Posts Tagged ‘Cypress’

The Week In Review: Sept. 11

Friday, September 11th, 2009

By Ed Sperling

It was a good week for those companies—and countries—with cash.

The Abu Dhabi government’s $5.6 billion bid for Chartered Semiconductor took top billing this week as the deal to watch. The Advanced Technology Investment Company made the bid, but the company is entirely owned by the government. This is the same group that set up a joint venture with AMD to create Globalfoundries.

Synopsys also announced that it would repurchase $500 million in stock, which is what companies do when they want to boost the price of their shares. It’s simple math. The fewer shares, the more they’re worth. IBM has been doing this for years.

Meanwhile, back at the foundries, Cadence announced a broad multi-year technology agreement with Globalfoundries for design, verification and manufacturing. Well, at least we know there’s plenty of money to pay for the tools.

There’s also more money in the works for Magma. The company’s offer to exchange outstanding convertible notes was greeted positively by the majority of bondholders. To paraphrase Mark Twain, news of this company’s death are greatly exaggerated.

So with all this positive activity going on, why did TSMC’s sales drop last month? The top foundry’s numbers show sales in August 2009 were $887 million (U.S.), versus $922 million in August 2008. Sales were down year over year for the first eight months, as well. Aren’t all signs supposed to be pointing to the end of a protracted downturn?

Synopsys introduced DDR3 PHY and digital controller IP with support for the newest 2133 Mbps data rates from JECEC and the anticipated new low-power 1.35 volt standard (compared with the existing 1.5 volts). The company is the first to get there—even ahead of the new standards—but it certainly won’t be the only one.

Also on the IP front, Cypress licensed a broad array of ARM’s intellectual property for its programmable line. Expect to see a lot more in the programmable space in coming months as business concerns begin infiltrating what formerly were technology-only decisions.

Saving Energy On A Grand Scale

Wednesday, December 17th, 2008

By Ed Sperling

Mountain View, Calif –Dec. 17, 2008—Solar cells may be one of the ultimate system-level design challenges.

While it’s well understood how to make solar cells far more efficient—gallium arsenide, for example would make solar cells 35% to 40% efficient compared with CMOS, which is about 20% to 22% efficient—the problem has to be overlaid on a cost vs. efficiency equation. Gallium arsenide would increase the cost of solar cell chips by about 10 times, rendering it completely useless to commercial adoption of the technology, according to T.J. Rodgers, CEO of Cypress Semiconductor and chairman of the board at SunPower.

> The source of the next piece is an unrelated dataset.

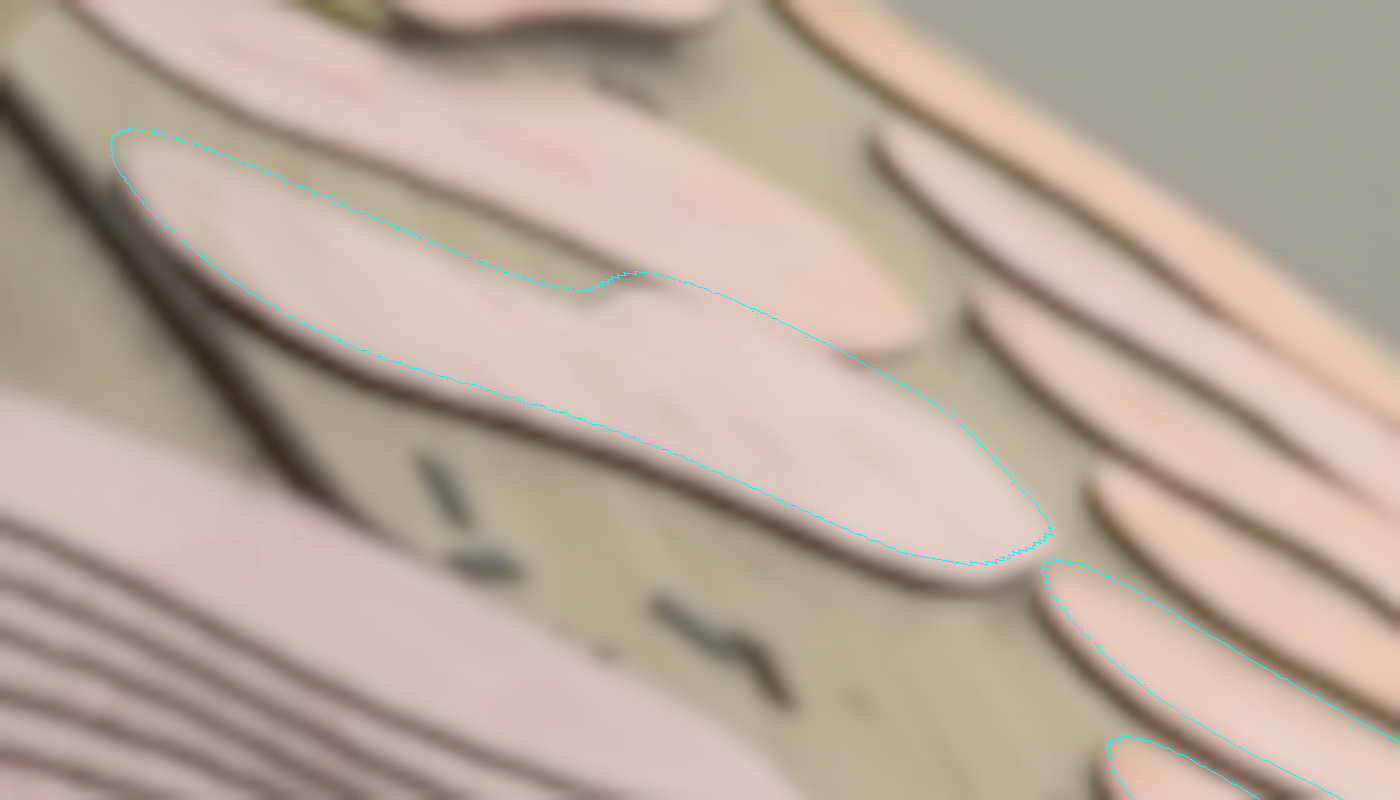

The dark horse material is cadmium telluride, which is currently being researched as a possible replacement for CMOS. Unlike CMOS, which has an indirect bandgap, cadmium telluride has the same kind of direct bandgap as gallium arsenide, which makes it more efficient.

But the even bigger problem lies outside the packages of solar cell arrays. Rodgers says it costs $750 per unit for the solar cells, and about the same amount of money to install it on a roof. He said the technology wrapped around the solar cell needs to be dramatically simplified to bring down the cost.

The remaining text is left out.